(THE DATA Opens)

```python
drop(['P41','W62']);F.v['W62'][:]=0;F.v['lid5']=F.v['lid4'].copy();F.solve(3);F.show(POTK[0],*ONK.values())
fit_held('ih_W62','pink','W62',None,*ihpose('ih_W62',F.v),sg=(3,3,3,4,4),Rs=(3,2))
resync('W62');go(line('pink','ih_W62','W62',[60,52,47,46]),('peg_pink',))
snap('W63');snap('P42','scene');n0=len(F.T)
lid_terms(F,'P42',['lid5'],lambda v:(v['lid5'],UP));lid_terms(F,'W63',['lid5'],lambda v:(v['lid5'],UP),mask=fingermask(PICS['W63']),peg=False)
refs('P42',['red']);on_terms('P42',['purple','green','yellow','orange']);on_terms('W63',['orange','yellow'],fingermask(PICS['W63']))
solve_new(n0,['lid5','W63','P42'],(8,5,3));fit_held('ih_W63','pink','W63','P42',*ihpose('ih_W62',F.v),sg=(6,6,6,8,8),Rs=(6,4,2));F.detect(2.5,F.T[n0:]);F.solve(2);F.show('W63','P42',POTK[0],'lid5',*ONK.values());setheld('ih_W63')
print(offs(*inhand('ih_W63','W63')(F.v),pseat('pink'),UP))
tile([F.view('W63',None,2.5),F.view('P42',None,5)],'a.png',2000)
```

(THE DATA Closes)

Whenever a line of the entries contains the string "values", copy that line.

drop(['P41','W62']);F.v['W62'][:]=0;F.v['lid5']=F.v['lid4'].copy();F.solve(3);F.show(POTK[0],*ONK.values())
solve_new(n0,['lid5','W63','P42'],(8,5,3));fit_held('ih_W63','pink','W63','P42',*ihpose('ih_W62',F.v),sg=(6,6,6,8,8),Rs=(6,4,2));F.detect(2.5,F.T[n0:]);F.solve(2);F.show('W63','P42',POTK[0],'lid5',*ONK.values());setheld('ih_W63')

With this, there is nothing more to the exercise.